To Room Nineteen by Doris Lessing, 1963
The magic trick:
Letting the story of a woman’s growing unhappiness unspool very slowly so that the reader feels that growing unhappiness along with her
Today, Doris Lessing takes us into the world of desperate housewives. This story recalls Alice Munro’s “The Office” and Murakami’s “Sleep.” Truth be told, though, unhappy women trapped in unhappy marriages is a short story genre that far transcends one or two titles.
In “Sleep,” the protagonist decides she’d prefer staying up all night reading Anna Karenina to normal life; the lead in “The Office” seeks refuge in a, yes, office; then there’s the woman at the heart of “The Yellow Wallpaper,” and you probably remember what happens in that one.
Susan in “Room Nineteen” falls somewhere in between those extremes. She wants something like Munro’s office, but her mental balance slides into something closer to the yellow wallpaper. The beauty of this story, writing wise, is its pace. It is slow. Susan’s life follows all the expected points – fall in love, get married, quit your job, have kids. The surprise for her, I suppose, is that all this only seems to bring her agony.
But the fallout doesn’t settle in big shocks or movements. It’s subtle and the story is slow. The decline is gradual.
The reader is dragged into the abyss with Susan. It’s a grind, and, no doubt, we begin to feel hopeless for her too, even as nothing particularly dramatic has happened. And that’s quite a trick on Lessing’s part.

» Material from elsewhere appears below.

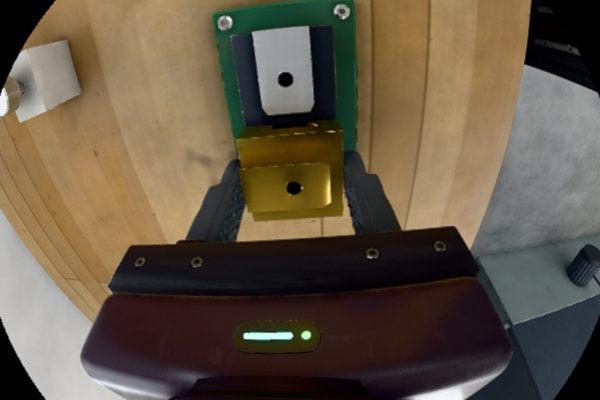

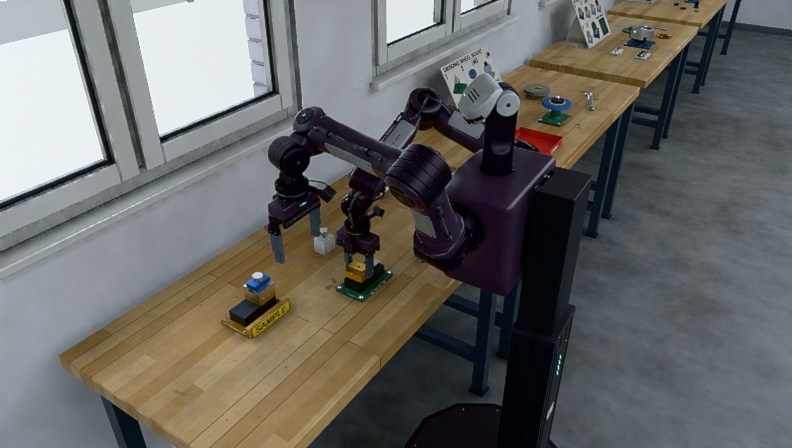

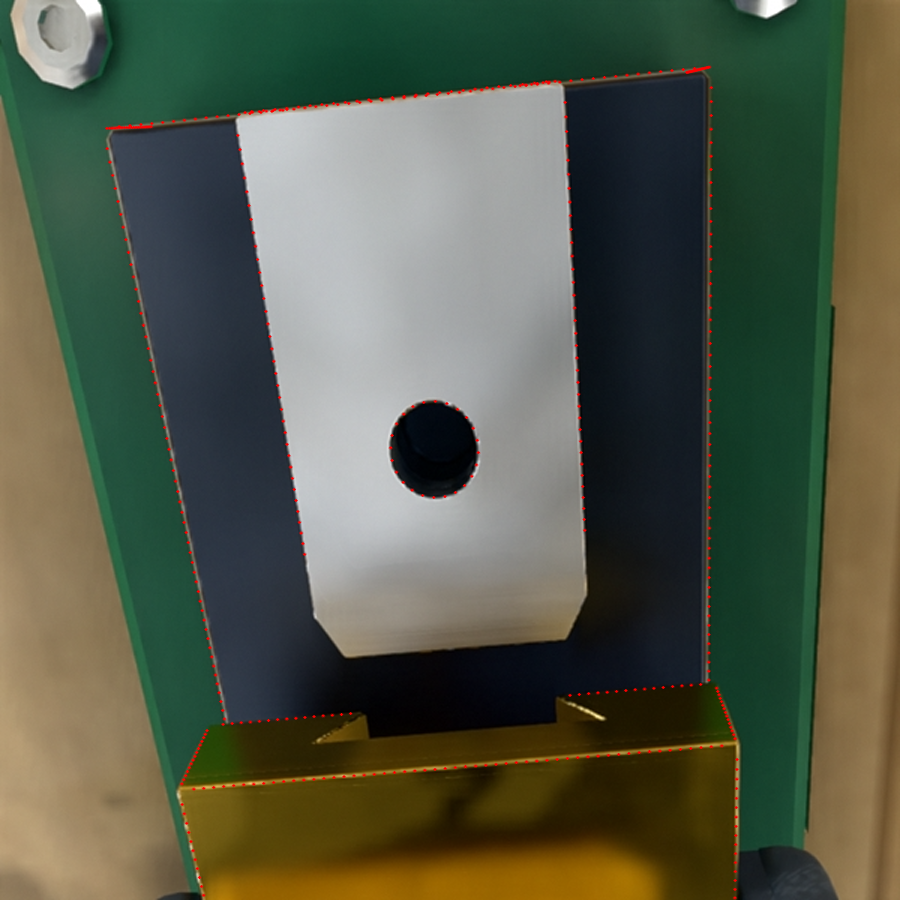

Their love for each other? Well, that was nearest it. If this wasn’t a centre, what was? Yes, it was around this point, their love, that the whole extraordinary structure revolved. For extraordinary it certainly was. Both Susan and Matthew had moments of thinking so, of looking in secret disbelief at this thing they had created: marriage, four children, big house, garden, charwoman, friends, cars… and this thing, this entity, all of it had come into existence, been blown into being out of nowhere, because Susan loved Matthew and Matthew loved Susan. Extraordinary. So that was the central point, the wellspring.